Both disrupted-in-schizophrenia 1 (DISC1) and dysbindin have been identified as schizophrenia candidate genes in independent genetic linkage studies. The proteins have been assigned distinct subcellular locations and functions. We investigated whether both proteins converge into a common pathway specific for schizophrenia or mental diseases.


DISC1 and dysbindin were expressed as recombinant proteins with or without a fluorescent protein-tag in human or mouse neuroblastoma cells and as recombinant proteins in E. coli. Postmortem brains of patients with mental diseases from the Stanley Research Medical Institute's Consortium Collection were used to demonstrate molecular interactions in biochemically purified protein fractions.


First, upon overexpression in neuroblastoma cells, DISC1 formed aggresomes that recruited homologous soluble C-terminal DISC1 fragment or heterologous dysbindin. Domains involved in binding could be mapped to DISC1 (316-597) and dysbindin (82-173), indicating a specific interaction.
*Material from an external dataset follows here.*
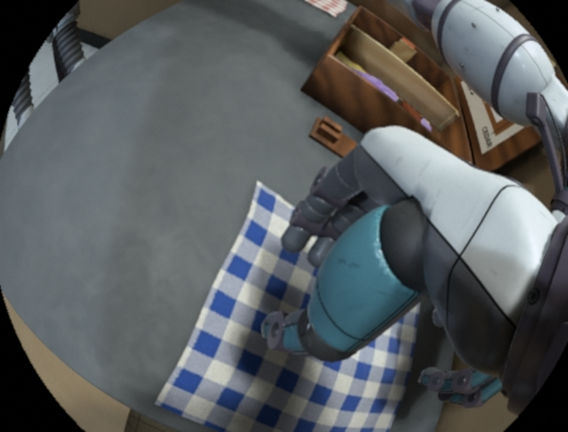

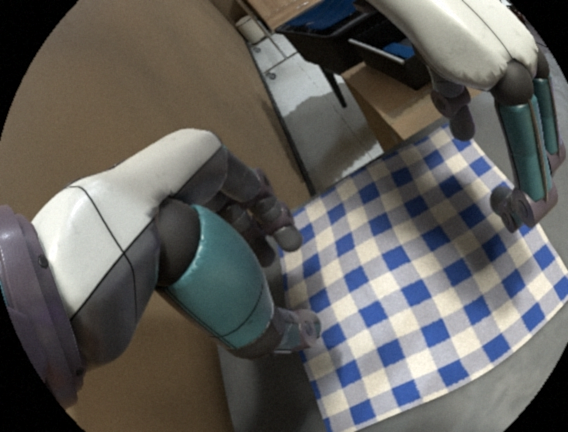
In addition, recruitment was demonstrated when externally added, purified DISC1 aggresomes penetrated recipient cells after coincubation. Second, a direct interaction between soluble DISC1 protein and dysbindin was demonstrated in a cell free system using E. coli-expressed proteins. Third, co-aggregation of DISC1 and dysbindin was demonstrated in postmortem brains for a subgroup of cases with chronic mental disease but not healthy control subjects.


A direct interaction of soluble and insoluble DISC1 protein with dysbindin protein demonstrates convergence of so far considered independent mental disease genes by direct molecular interaction. Our findings highlight protein aggregation and recruitment as a biological mechanism in mental disease.